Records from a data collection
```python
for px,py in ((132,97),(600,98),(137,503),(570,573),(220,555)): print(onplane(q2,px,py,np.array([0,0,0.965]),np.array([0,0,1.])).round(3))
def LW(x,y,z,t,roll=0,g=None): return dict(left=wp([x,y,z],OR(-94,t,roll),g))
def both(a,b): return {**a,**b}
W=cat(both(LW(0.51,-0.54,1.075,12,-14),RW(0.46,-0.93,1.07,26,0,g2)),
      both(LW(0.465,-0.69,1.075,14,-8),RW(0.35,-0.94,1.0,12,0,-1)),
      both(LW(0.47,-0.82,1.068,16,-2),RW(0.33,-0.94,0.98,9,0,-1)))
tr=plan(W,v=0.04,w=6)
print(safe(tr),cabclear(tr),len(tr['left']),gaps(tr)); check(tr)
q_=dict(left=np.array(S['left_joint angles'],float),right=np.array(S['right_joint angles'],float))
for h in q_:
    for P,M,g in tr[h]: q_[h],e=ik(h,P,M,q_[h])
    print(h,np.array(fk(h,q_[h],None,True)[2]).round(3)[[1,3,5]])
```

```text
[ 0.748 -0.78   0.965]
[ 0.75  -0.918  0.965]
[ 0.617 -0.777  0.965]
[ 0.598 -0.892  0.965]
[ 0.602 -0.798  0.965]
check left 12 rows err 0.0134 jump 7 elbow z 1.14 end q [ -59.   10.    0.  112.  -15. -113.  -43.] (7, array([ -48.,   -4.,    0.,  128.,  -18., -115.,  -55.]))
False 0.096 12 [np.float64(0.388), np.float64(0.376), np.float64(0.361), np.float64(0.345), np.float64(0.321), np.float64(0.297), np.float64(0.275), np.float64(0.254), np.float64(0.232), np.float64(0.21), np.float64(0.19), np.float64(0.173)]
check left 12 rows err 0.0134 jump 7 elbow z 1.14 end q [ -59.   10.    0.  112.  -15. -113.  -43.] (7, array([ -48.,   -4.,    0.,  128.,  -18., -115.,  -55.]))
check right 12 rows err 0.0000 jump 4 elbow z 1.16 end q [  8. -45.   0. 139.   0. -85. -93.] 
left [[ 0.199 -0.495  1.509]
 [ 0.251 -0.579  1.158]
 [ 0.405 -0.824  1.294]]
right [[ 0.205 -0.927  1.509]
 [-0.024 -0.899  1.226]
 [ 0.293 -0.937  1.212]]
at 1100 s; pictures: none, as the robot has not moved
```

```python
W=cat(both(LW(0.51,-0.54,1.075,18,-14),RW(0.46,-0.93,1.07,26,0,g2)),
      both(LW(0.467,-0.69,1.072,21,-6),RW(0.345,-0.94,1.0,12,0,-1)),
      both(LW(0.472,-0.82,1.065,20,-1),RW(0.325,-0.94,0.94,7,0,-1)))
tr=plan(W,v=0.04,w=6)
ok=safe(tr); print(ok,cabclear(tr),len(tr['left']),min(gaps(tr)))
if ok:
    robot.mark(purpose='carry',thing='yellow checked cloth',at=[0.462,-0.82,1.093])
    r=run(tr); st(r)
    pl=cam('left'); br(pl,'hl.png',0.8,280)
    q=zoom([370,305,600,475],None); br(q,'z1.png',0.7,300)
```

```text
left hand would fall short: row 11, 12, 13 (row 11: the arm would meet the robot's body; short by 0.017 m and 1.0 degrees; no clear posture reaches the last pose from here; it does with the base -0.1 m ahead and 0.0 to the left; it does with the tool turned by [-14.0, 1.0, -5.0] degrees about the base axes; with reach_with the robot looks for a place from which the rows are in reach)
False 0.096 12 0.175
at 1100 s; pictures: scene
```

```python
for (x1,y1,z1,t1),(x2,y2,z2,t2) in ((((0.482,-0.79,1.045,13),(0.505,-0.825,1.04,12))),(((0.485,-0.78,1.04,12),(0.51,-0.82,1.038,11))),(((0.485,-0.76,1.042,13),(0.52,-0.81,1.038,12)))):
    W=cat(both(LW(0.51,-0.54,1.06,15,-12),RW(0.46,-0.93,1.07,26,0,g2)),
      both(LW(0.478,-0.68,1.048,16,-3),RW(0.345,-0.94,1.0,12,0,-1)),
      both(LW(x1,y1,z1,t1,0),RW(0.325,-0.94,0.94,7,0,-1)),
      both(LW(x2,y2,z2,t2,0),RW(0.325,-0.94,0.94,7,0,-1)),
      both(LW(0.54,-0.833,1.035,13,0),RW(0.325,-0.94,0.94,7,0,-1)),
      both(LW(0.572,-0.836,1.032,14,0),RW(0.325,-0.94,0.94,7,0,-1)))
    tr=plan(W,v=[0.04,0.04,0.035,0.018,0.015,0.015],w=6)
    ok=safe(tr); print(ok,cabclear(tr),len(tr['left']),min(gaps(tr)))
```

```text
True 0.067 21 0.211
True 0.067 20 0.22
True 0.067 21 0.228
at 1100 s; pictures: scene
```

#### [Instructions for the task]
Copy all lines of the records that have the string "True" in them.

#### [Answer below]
    print(h,np.array(fk(h,q_[h],None,True)[2]).round(3)[[1,3,5]])
True 0.067 21 0.211
True 0.067 20 0.22
True 0.067 21 0.228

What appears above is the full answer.